É Findi - A Cheia e a Cirurgia - Crônica, por *Romero Falcão
26/07/2025 -
Abandonando os Carros
17 de julho de 1975, exatamente há cinquenta anos, o Recife foi náufrago da terrível enchente de 1975. Como se não bastasse o dilúvio, outra enxurrada arrastou os recifenses. O boato, "Tapacurá Estourou". São inúmeras as histórias tragicômicas da fatídica mentira. Gente abandonando os carros, correndo sem saber o porquê e pra aonde. Na Avenida Caxangá, contam que uma lavadeira equilibrara a trouxa de roupa na cabeça. Quando viu o mundaréu de gente correndo, jogara a trouxa em cima de uma mulher que caiu sentada, e disparou na carreira.

Uns Gatos No Hospital
Mas o que eu quero mesmo contar não é o causo de Tapacurá, é lembrança de menino, lá das entranhas. Boato danado, danada da cultura de pregar criança na cruz do medo. Uma cirurgia que deixei de fazer por conta da cheia do início dos anos 70. Era cirurgia de Fimose - circuncisão - cuja intervenção retira sobra de carne que aprisiona a glande. O procedimento simples com data marcada tornou-se um pesadelo pra mim, já que a senhora que trabalhava lá em casa de cozinheira tocou o terror. Menino, presta atenção, o médico tem que ser bom, porque corre o risco de cortar teu pinto. E tem uns gatos lá no hospital que são fregueses de bimba de criança arrancada por engano do médico. Eu levava a mão ao troço como quem sentia a dentada do bicho. Para reforçar o coro da mutilação, uns colegas se encarregavam de outras histórias macabras que aconteceram com o vizinho do padrinho da irmã. Por sua vez, meu irmão coroava o horror. Os gatos do hospital são treinados. Enquanto você é sedado, eles fazem a festa, auxiliam os médicos com garras e dentes.

Água com Força
A data da faca se aproximava. Embora meu pai me explicasse a forma correta, sabe como é cabeça de moleque daqueles tempos. Há sempre uma Comadre Fulozinha pra dar nó em rabo de cavalo, e por que não refeição de gato? Mas a natureza despejou água com força na véspera. No dia da cirurgia, a cheia tomou as ruas ao redor do hospital. Ninguém passava, nem gente, nem carro, muito menos os gatos que se lambiam pensando na sobremesa da minha parte íntima. Ah!

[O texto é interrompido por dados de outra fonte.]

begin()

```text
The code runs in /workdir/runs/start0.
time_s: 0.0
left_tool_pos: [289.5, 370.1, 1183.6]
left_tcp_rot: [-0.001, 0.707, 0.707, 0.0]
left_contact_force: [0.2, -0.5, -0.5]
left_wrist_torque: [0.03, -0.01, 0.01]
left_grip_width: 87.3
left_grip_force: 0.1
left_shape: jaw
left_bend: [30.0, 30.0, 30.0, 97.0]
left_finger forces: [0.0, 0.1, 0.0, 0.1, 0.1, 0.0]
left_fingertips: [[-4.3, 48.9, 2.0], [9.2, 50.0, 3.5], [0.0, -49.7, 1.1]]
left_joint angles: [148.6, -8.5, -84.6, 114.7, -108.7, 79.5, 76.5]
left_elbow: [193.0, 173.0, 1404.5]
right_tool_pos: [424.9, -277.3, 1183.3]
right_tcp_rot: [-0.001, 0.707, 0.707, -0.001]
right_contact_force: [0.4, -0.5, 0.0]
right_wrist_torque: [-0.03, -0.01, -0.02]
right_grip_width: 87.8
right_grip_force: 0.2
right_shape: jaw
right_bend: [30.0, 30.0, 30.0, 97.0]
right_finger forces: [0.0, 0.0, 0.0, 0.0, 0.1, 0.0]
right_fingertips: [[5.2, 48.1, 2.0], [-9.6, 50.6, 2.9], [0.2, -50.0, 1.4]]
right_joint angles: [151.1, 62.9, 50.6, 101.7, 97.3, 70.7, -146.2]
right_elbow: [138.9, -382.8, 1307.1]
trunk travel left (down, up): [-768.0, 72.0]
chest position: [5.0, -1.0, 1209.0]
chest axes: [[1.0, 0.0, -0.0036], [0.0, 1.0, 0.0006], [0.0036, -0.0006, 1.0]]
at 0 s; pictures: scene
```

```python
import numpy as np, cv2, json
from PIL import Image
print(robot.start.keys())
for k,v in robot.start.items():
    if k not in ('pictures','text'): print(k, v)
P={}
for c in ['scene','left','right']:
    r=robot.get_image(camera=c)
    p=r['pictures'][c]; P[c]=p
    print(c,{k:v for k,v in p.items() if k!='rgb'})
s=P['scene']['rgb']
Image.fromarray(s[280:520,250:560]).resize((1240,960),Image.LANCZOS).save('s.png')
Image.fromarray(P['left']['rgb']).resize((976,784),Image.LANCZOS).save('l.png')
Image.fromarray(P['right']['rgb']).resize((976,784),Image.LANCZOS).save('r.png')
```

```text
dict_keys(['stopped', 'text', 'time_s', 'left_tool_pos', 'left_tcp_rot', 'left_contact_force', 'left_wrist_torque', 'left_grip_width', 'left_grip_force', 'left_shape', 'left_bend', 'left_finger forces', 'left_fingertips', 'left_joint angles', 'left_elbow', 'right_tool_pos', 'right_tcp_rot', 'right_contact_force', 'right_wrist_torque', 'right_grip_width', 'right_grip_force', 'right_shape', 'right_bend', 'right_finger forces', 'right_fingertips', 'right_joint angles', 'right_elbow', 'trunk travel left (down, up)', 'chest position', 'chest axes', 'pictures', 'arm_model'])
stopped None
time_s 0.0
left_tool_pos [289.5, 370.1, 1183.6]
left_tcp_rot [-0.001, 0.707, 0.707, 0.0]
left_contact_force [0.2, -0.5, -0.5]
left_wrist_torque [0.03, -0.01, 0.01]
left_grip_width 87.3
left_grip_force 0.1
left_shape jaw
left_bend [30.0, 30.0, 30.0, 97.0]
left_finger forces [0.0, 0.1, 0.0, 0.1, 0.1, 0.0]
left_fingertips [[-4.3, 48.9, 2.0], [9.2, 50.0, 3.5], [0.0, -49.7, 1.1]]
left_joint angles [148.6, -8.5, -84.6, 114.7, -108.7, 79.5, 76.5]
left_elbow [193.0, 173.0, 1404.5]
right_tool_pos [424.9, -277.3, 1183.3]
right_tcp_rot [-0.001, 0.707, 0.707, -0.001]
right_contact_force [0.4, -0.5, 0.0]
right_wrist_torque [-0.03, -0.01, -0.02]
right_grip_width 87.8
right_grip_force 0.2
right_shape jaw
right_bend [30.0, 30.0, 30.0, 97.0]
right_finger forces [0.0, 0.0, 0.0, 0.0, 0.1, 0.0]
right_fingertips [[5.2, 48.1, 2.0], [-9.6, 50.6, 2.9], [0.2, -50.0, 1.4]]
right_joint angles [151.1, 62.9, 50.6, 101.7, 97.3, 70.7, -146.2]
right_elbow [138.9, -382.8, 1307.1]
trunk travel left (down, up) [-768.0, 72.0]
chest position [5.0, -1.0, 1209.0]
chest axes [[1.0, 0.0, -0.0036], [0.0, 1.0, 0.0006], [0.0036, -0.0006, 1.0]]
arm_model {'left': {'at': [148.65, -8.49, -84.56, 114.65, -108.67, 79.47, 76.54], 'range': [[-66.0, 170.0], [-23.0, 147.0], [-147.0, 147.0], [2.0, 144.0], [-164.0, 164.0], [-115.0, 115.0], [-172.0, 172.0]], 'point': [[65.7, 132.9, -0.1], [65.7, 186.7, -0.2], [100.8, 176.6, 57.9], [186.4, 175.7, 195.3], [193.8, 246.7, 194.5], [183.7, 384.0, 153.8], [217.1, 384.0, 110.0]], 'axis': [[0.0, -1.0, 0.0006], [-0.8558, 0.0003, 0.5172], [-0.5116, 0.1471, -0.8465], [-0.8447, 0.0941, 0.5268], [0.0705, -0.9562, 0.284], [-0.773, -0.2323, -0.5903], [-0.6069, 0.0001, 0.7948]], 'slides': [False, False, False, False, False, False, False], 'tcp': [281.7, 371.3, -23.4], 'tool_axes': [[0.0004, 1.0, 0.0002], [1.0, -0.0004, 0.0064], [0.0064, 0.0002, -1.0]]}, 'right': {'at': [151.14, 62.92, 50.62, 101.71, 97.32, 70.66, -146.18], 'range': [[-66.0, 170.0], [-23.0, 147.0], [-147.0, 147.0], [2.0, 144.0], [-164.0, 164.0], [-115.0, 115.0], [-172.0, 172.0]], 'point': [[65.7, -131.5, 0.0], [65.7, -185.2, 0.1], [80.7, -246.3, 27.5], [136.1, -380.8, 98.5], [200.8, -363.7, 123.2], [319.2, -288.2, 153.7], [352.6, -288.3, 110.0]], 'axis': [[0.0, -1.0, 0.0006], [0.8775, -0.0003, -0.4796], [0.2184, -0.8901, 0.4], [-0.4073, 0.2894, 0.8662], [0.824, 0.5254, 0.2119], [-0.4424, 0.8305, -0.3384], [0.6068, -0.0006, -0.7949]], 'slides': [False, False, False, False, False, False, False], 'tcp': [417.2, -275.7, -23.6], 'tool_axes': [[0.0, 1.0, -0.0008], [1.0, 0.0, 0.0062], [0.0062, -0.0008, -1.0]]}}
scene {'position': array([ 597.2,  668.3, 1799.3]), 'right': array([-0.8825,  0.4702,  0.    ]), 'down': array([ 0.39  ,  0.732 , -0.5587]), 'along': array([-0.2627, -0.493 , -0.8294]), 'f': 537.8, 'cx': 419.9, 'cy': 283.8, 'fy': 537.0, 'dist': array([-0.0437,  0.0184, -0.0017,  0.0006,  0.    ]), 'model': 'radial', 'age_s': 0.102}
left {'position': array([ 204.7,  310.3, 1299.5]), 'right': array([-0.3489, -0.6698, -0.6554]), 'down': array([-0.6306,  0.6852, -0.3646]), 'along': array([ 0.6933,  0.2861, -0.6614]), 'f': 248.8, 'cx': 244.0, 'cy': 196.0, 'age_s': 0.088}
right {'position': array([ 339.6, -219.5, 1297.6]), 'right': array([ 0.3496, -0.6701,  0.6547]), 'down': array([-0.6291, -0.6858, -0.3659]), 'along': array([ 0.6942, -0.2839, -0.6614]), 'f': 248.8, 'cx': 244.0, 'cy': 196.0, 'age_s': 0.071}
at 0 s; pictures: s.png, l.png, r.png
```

Que felicidade, quando papai disse, meu filho, a cirurgia foi cancelada. E a natureza mais uma vez me salvou da mesa de aço, quando me ensinou a descobrir o prazer com as próprias mãos. A tal carne que sufocava a glande foi rompida pela volúpia dos hormônios da adolescência. Os gatos, coitados, mudaram de cardápio.
*Romero Falcão, é um cronista que se arrisca a fazer poema torto, autor do livro: Asas das Horas, com prefácio do Prof. José Nivaldo.